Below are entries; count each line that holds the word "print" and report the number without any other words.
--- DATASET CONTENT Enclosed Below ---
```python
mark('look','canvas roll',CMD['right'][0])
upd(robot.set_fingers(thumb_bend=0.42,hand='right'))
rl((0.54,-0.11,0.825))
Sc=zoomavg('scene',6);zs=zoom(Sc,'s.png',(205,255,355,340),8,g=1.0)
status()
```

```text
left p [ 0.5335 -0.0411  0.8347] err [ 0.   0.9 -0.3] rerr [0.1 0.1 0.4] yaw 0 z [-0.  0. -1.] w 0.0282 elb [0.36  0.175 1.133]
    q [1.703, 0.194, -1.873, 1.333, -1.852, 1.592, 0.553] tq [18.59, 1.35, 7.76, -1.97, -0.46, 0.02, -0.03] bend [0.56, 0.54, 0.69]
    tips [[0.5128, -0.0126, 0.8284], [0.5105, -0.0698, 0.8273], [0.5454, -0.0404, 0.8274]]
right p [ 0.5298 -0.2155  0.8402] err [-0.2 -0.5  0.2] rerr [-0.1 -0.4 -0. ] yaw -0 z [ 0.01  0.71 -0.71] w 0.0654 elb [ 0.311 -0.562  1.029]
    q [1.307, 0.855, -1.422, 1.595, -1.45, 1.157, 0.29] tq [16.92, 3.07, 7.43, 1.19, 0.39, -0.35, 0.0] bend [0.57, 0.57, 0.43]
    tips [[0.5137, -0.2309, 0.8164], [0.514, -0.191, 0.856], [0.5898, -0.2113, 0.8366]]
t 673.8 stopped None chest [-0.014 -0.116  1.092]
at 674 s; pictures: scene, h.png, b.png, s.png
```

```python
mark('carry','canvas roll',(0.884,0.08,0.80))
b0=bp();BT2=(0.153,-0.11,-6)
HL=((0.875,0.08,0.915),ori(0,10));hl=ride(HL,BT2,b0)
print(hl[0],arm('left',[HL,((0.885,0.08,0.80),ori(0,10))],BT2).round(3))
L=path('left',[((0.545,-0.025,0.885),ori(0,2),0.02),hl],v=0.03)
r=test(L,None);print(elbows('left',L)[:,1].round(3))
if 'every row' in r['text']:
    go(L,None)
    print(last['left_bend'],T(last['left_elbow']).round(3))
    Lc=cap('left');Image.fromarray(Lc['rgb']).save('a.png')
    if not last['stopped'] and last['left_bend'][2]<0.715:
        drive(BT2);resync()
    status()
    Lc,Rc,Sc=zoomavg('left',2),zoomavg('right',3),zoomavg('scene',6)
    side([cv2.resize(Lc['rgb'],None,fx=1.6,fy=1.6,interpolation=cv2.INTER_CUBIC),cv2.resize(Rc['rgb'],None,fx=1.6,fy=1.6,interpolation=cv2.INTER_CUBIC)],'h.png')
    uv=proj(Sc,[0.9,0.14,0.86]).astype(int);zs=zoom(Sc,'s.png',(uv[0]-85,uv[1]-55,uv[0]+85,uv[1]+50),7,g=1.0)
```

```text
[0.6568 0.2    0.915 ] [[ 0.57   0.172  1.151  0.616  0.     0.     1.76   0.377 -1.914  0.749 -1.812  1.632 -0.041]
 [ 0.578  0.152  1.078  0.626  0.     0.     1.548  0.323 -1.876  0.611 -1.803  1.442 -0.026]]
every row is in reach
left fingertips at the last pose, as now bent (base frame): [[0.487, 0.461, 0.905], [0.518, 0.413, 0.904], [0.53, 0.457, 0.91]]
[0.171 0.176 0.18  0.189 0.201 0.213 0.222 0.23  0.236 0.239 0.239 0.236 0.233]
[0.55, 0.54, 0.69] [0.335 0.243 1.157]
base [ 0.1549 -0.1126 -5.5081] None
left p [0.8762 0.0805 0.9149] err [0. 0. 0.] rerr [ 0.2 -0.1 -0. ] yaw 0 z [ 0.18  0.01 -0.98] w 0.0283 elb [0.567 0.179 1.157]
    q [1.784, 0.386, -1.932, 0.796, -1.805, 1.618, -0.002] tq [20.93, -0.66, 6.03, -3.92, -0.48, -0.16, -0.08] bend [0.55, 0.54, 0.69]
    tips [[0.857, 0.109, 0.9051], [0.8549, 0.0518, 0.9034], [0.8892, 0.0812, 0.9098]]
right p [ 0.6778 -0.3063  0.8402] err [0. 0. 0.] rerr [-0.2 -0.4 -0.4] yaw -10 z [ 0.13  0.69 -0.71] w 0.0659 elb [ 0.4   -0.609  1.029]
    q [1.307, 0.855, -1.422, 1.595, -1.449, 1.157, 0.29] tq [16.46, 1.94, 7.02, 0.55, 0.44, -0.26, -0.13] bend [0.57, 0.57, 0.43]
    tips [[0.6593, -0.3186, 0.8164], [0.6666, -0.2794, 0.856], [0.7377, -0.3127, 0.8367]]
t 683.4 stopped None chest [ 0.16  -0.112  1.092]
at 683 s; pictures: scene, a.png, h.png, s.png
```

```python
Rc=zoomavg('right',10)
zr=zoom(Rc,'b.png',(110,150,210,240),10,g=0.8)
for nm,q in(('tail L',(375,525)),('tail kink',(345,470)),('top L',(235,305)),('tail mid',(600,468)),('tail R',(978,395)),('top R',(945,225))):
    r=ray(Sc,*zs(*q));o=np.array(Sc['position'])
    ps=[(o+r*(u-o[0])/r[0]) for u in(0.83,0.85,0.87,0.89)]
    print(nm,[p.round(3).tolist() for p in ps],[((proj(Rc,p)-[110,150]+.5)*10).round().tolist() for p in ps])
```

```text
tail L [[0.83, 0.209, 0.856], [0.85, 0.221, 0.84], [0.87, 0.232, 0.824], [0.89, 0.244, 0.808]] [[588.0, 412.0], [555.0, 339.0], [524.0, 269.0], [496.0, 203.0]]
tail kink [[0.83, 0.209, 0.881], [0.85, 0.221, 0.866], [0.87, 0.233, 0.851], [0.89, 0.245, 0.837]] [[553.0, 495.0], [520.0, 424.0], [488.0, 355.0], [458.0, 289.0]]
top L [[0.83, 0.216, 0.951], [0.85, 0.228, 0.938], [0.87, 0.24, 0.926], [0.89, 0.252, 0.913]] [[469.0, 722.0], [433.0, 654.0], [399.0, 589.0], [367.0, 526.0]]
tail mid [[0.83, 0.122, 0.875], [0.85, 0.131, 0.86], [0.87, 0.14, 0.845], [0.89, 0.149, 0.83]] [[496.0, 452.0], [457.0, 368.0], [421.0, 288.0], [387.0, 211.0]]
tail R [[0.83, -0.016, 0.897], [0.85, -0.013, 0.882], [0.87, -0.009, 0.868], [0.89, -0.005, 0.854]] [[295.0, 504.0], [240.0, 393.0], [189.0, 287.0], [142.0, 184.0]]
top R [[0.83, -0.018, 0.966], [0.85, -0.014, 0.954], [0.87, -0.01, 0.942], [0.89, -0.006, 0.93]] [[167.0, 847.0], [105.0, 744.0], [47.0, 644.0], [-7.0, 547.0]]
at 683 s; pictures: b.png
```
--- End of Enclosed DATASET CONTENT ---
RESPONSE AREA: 4